My life. My actual physical life. There is a lot going on under our skin that makes the body function. Little intricate cells and fluids that work together normally… or they don’t work like their supposed to and they cause pain. They cause the body not to work properly. This year my amazing team of doctors found cancer and adhesions. Enough was removed. During one of the scariest times I had enough radiation pumping through my body for 3 days that I couldn’t touch or get close to my children. So much for organic eating, right? It has been a scary year and there were days/nights I thought I was dying. I was so scared and thought I would not survive the next 24 hours. Blood was pouring out of me and pain was untouched by medicine. This year I fought hard to maintain composure, mostly for my kids. And I made it. Although I am not at my best or healthiest, I am alive. I can feel. I am, above all else, grateful.
My children. They make me laugh every day. They are joyful. When I want to curl up in a ball and go away, their very existence reminds me to keep breathing in and out.
My marriage. Chris and I have been going through very trying times. We have chosen to fight for “us.” I read recently that a marriage is a covenant. Not a contract. The difference between the two? A contract is between 2 people based on distrust. A covenant is between two people and God and is only broken through death. I learned how to forgive by practicing forgiveness. Had I not, no one would be in my life and I would be a very lonely woman.
My friends and family. People care about me and I care about them. I have made some very understanding friends this year who understand that I can’t get together as often as I would like… and they continue to invite me out with them. I love them. My family has been with me through every heartache, every healing, and lifts me up when I want to crumble. They continue to answer the phone when they see it’s me calling. I am truly grateful for that. There was a time this year when I thought my mom might stop answering because I called everyday freaking out. She never did. She is the first one I call when the doc gives me bad news. First one I call when I want to bow out of marriage and family life. Because I am screwed up and sometimes I want to run away.
Two of my brothers are fathers again (and one for the first time.) I am so grateful that we are growing as a family and my niece and nephew are cue babies. I get to stalk them online and will meet them in February. Grateful and über excited!
My younger brother Ryan… he’s family, I know. But he has been like a big brother who is unbiased and I trust with my life. I tear up just thinking about him. He has been “there” for me through nightmares. He is my best friend right after Chris. Love my other brothers just as much, but Ryan is the only one who can relate to what I’ve gone through. And this year especially he has walked me through hardships I didn’t know I would survive.
This year brought about many new health challenges. I am so grateful to have found a primary care physician who has worked with me and my specialists continually and never made me feel silly about coming to him with concerns. I must have been a real pain in the tush at times and he has been so patient with me. Thanks to him and all of my other doctors I am at a point in my life where I could easily be on double the medicines I was when the year started. In fact, I am taking 75% less medicine than I was. My doses are the lowest they have been in years and my conditions are all under control, on LESS meds. I am thankful for them.
Two years ago I lost one of the best. I lost a piece of my heart when my Grandmom died before her time. Silly thing to be grateful for at year’s end, but I am grateful to have known her. Every day I miss her and I still cry at the thought of saying good-bye to her. It was the worst day of my life. I am grateful she was here and she lives on in my memory, in my heart. I know she is with me everyday and especially now.
My Grandpop passed away this year. Big Guy, I like to call him. Because that’s how I remember him. I miss him like I miss my childhood as he was always there when I look back at that little girl’s life. I am grateful he is with Christ in paradise today. I am grateful that he is not sick or weak or in pain. He is at peace. I am glad he never has to see another hospital bed, ever.
I am grateful for finding myself through writing, journaling, and art.
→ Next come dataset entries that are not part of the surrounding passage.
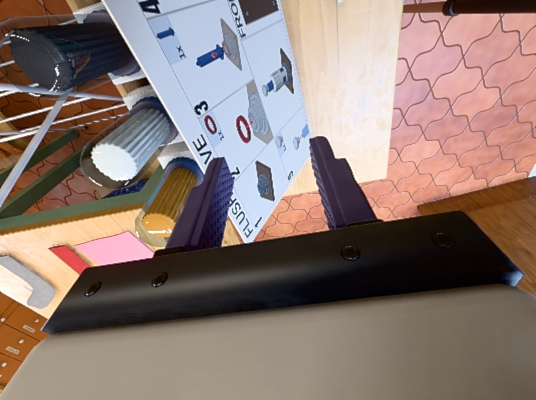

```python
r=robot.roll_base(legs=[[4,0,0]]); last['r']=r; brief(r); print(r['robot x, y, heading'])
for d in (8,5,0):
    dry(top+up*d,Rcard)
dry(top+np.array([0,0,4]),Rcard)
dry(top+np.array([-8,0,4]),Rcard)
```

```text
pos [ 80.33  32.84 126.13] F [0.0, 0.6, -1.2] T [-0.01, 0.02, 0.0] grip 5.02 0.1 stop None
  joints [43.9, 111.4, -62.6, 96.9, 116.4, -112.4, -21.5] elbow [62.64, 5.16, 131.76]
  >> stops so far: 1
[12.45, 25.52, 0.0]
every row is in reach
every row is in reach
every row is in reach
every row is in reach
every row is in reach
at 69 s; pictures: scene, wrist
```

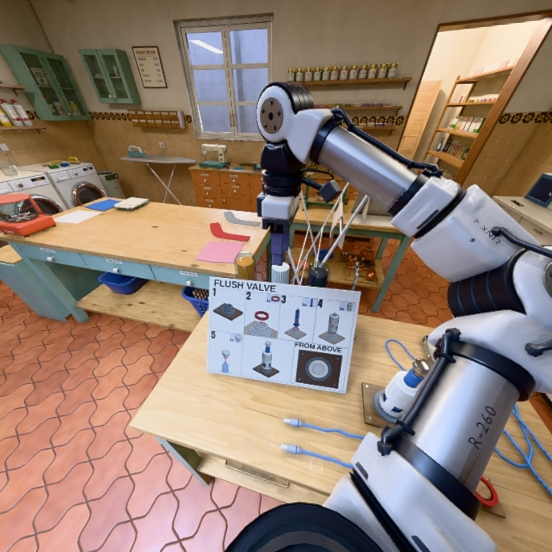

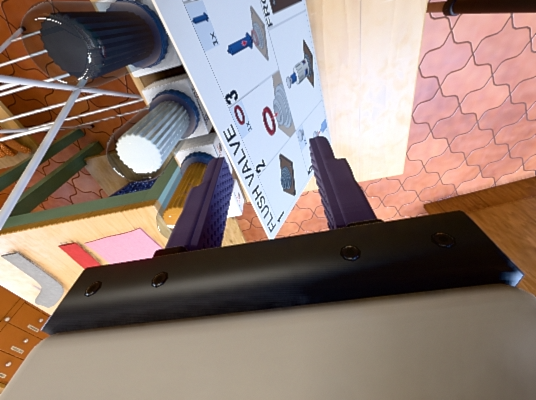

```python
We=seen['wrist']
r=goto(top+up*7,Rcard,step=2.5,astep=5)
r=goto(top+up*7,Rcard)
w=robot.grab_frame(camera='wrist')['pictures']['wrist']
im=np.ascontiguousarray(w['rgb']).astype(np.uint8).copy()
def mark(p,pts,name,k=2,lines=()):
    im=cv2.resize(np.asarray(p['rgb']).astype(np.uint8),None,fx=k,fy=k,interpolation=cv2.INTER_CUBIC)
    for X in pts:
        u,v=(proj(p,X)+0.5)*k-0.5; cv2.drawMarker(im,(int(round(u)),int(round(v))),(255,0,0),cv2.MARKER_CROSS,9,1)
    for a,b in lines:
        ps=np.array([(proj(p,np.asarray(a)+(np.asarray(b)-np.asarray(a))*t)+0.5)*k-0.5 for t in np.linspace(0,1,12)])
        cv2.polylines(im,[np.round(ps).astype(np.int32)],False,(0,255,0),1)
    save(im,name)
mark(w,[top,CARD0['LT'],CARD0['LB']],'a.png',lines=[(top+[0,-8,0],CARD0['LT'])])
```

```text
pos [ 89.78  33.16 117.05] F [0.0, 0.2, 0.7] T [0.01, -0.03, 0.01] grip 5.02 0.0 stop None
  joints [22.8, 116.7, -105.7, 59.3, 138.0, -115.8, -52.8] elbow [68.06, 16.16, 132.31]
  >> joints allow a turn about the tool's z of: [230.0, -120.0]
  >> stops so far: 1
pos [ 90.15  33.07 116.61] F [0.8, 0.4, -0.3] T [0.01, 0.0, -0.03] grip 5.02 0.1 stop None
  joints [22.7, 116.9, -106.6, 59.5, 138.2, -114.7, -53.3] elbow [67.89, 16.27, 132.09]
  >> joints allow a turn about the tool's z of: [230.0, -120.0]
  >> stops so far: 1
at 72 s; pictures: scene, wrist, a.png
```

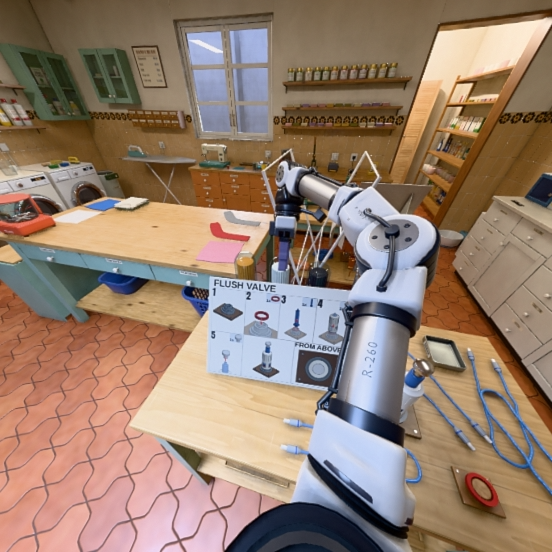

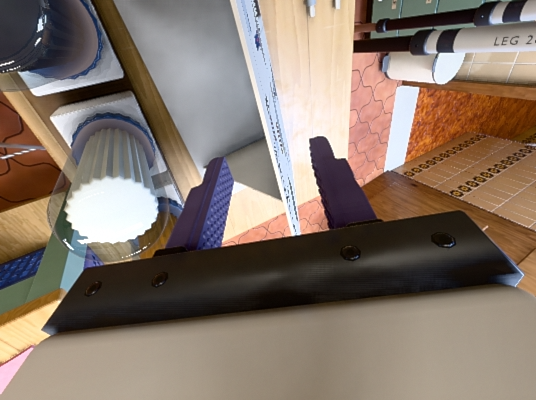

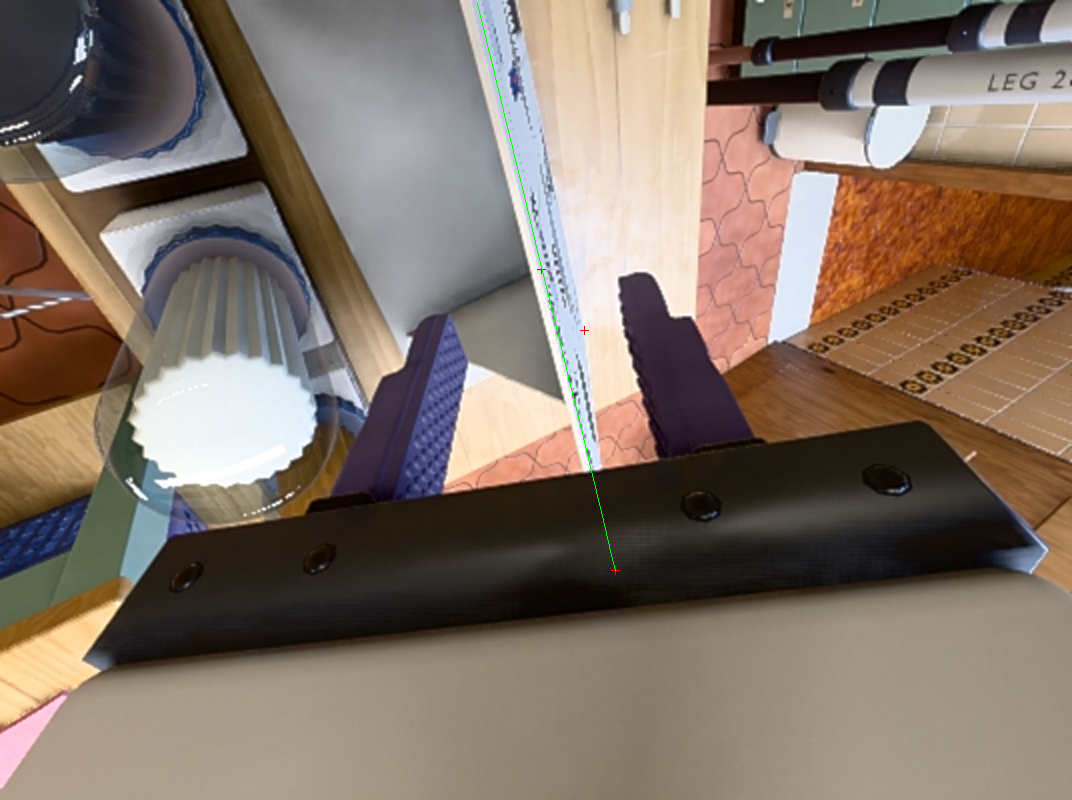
I am finding my former passion in a new way. As the new year approaches I hope to share some of that with you. I took an arts and crafts class last summer and it sparked the love I have for creativity that had been lost as a young girl.
This year I was published again, although this time it was online and not in writing. I also won a blogging award. I am thankful and appreciative that someone I don’t know reads my writing and not only connects with me through it, but shares it with others. It makes me feel humbly proud of writing. I love doing it and I am glad it has purpose other than my own enjoyment.
Grateful for homeschooling. My whole blog is about homeschooling and will continue to be so I don’t need to elaborate on all the reasons why it’s a blessing. It is a huge one for sure.
Most of all I am grateful for forgiveness. Christ made it clear that I cannot live the Christian life. Instead, He must live it through me. He couldn’t live without the Father… “By myself I can do nothing…” John 5:30. Thanks be to Him who lived a perfect life and died a gruesome death that I may be right with God without being perfect. He is the vine and I am the branch that living water flows through. I have been crucified with Him and my old life is gone. My new life is in Him as I am within and He is within. I am joined with the Spirit eternally. Nothing can take Him away. And when I get lost, He finds me. I didn’t choose Him, He chose me when He plucked me out of darkness and brought me into light.
Thanks for reading my post. As I end each one I am thankful that someone reads this because I enjoy writing it. So thank you, I am grateful for you are well.